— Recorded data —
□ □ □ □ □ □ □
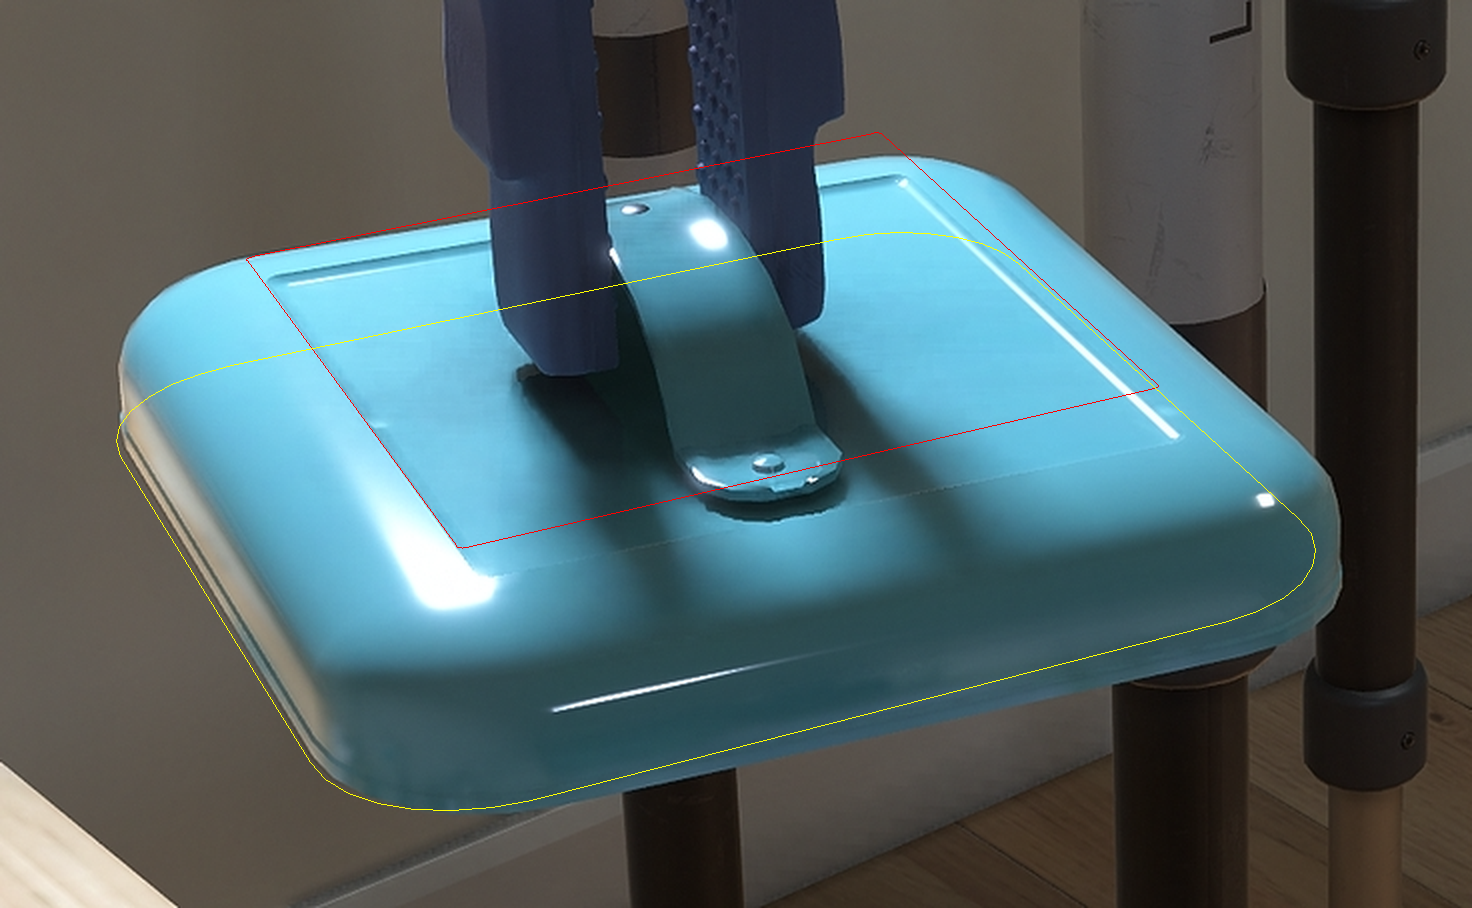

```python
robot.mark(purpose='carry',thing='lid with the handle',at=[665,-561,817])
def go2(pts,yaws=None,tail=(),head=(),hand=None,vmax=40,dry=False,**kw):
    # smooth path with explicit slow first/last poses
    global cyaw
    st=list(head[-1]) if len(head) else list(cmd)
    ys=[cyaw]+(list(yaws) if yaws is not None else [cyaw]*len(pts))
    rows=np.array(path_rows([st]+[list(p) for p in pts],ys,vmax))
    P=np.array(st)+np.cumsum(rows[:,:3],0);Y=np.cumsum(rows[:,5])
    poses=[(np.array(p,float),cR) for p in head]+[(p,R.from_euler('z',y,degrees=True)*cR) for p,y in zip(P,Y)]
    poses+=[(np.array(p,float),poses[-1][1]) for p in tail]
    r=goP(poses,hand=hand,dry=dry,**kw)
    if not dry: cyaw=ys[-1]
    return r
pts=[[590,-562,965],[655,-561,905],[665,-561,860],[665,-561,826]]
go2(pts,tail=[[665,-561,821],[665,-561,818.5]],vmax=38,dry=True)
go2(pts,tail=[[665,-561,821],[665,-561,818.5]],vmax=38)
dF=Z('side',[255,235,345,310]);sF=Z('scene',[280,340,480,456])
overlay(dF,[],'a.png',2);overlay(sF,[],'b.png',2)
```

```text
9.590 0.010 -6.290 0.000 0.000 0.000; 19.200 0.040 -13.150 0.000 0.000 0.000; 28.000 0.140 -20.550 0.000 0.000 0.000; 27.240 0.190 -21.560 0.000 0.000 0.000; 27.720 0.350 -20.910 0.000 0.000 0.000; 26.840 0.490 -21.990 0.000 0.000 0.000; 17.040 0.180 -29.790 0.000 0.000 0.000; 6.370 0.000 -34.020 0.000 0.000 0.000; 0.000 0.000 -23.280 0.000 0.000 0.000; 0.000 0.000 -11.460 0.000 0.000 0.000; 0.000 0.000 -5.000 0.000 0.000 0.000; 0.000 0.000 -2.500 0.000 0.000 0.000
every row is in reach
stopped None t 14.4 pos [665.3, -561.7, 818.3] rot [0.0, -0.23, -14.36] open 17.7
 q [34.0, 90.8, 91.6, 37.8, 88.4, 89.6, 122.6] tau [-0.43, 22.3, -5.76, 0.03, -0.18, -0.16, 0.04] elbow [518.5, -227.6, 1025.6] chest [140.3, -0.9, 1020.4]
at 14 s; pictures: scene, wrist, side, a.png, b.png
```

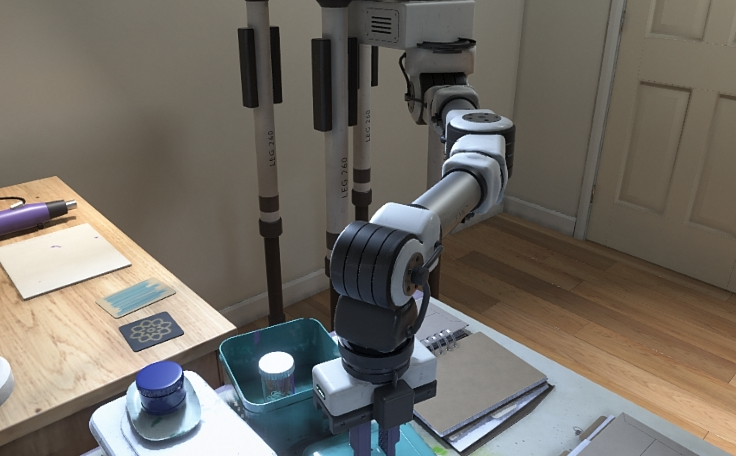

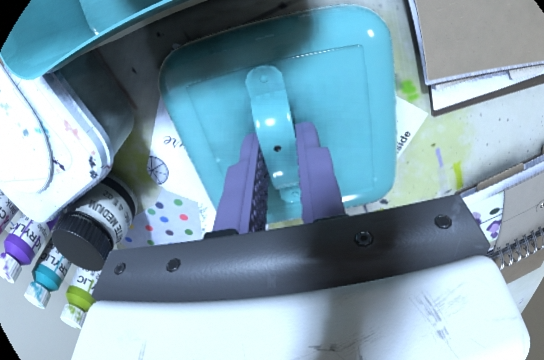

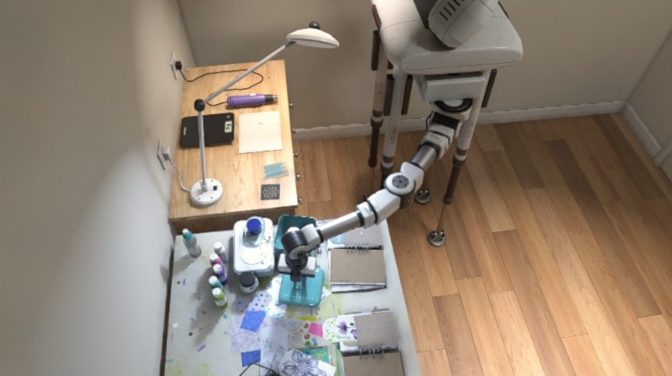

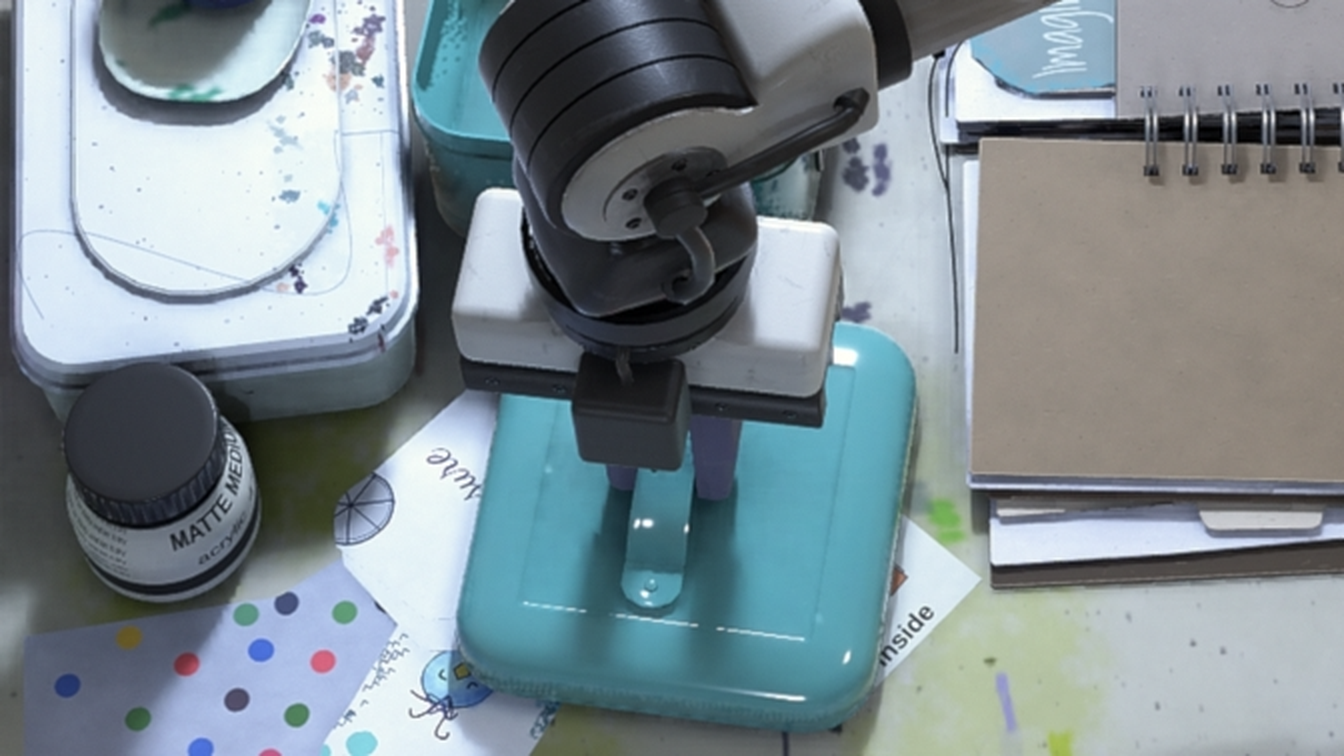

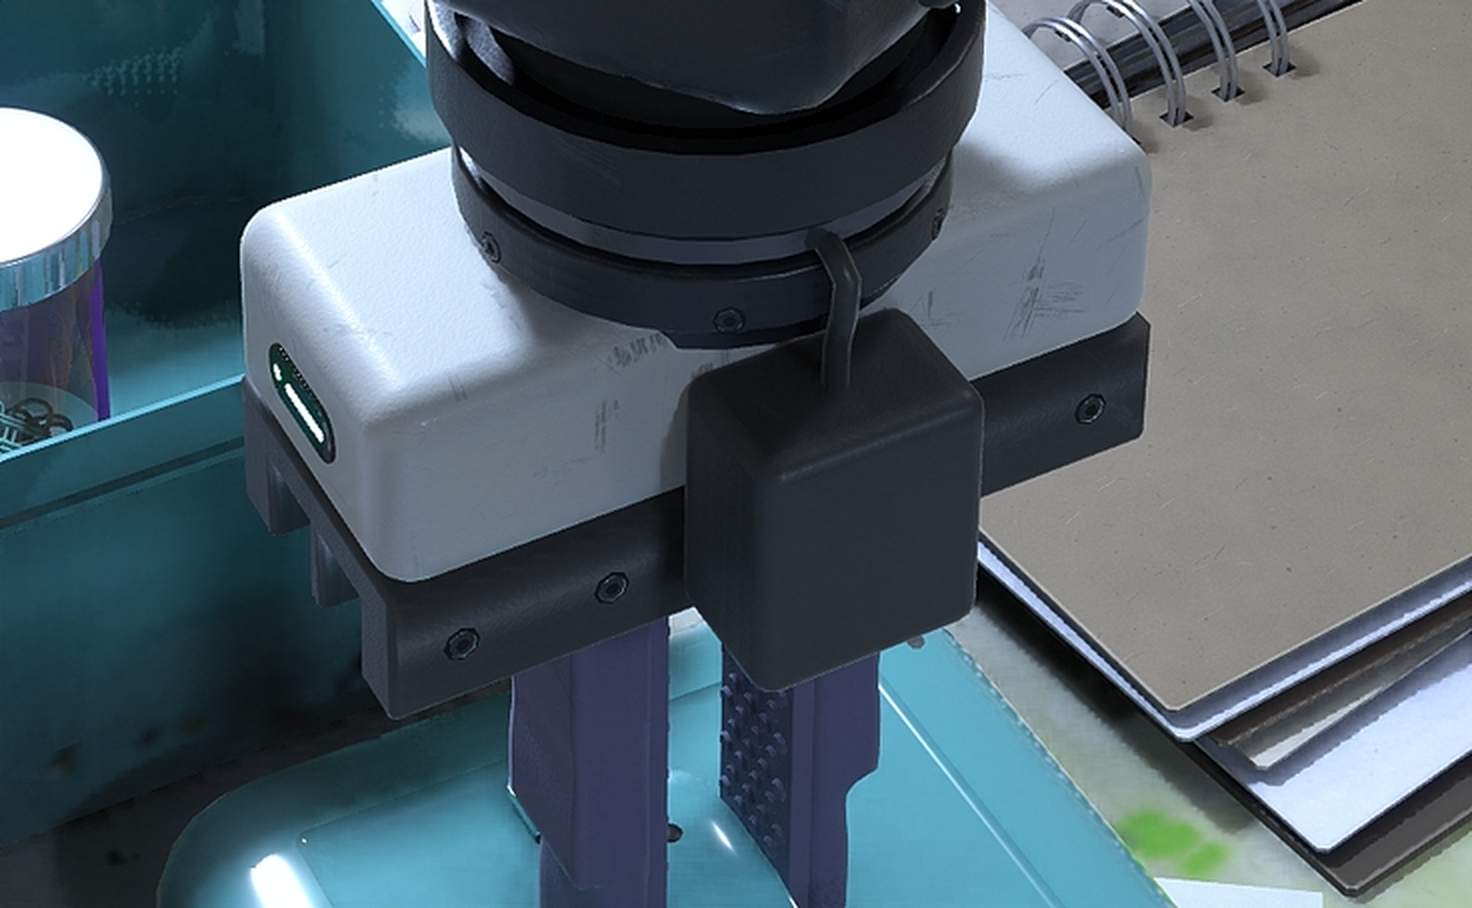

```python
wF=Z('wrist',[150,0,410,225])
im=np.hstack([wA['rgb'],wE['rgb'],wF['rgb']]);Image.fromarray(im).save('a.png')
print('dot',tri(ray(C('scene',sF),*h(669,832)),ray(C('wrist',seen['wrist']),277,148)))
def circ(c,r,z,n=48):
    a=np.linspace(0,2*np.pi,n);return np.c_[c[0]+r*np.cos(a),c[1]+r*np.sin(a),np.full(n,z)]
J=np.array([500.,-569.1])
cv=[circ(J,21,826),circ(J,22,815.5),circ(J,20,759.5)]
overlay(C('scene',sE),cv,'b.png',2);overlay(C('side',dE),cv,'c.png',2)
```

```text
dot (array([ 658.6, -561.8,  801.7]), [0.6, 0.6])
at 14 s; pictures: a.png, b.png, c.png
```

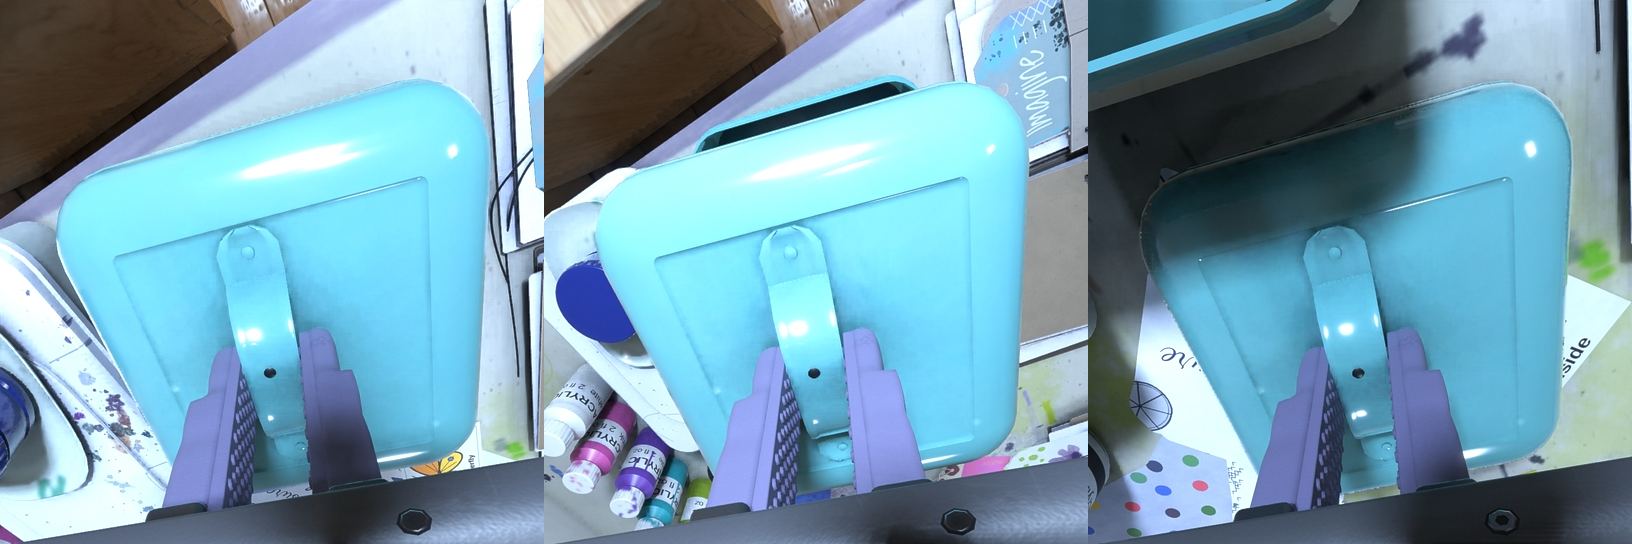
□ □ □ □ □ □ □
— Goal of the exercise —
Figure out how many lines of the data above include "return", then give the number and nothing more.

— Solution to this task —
2